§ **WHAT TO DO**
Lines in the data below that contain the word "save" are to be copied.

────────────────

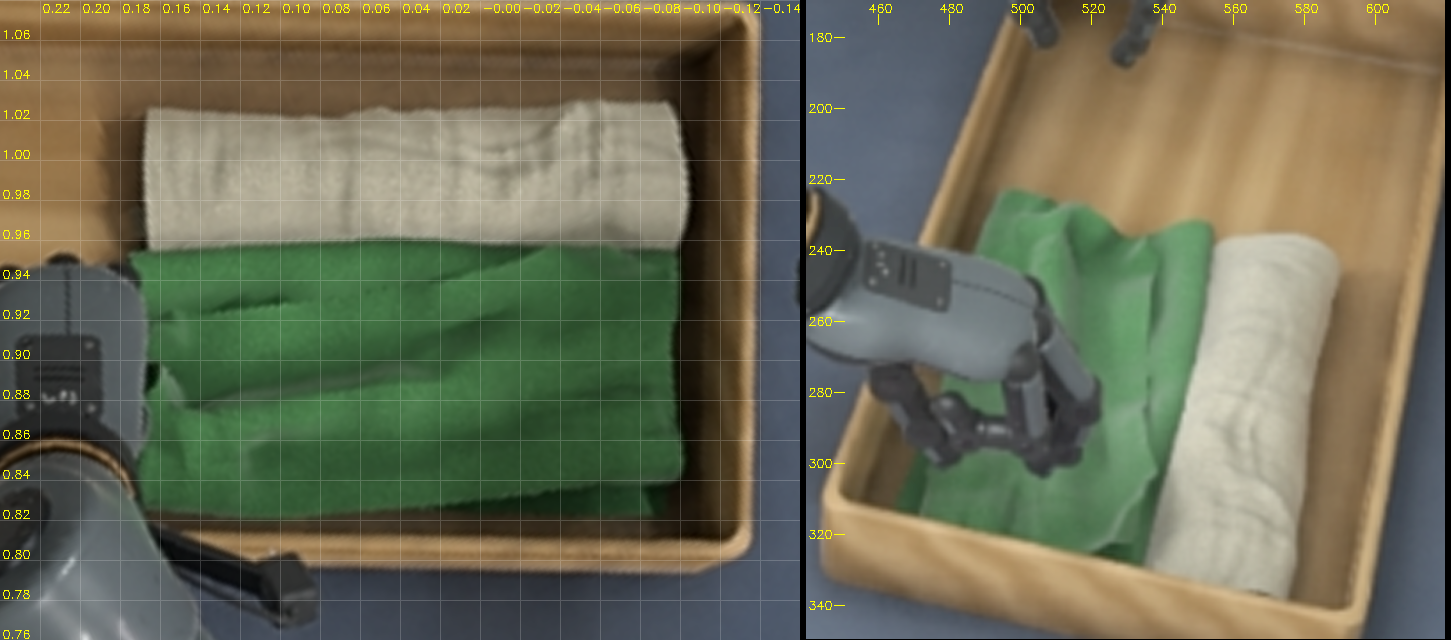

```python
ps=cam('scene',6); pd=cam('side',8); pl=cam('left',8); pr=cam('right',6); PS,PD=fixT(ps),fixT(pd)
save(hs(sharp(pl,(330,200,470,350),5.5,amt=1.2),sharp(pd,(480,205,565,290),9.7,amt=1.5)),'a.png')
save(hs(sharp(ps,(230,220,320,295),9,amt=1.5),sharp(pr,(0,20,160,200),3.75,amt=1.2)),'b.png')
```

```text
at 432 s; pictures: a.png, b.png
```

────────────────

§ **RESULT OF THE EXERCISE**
save(hs(sharp(pl,(330,200,470,350),5.5,amt=1.2),sharp(pd,(480,205,565,290),9.7,amt=1.5)),'a.png')
save(hs(sharp(ps,(230,220,320,295),9,amt=1.5),sharp(pr,(0,20,160,200),3.75,amt=1.2)),'b.png')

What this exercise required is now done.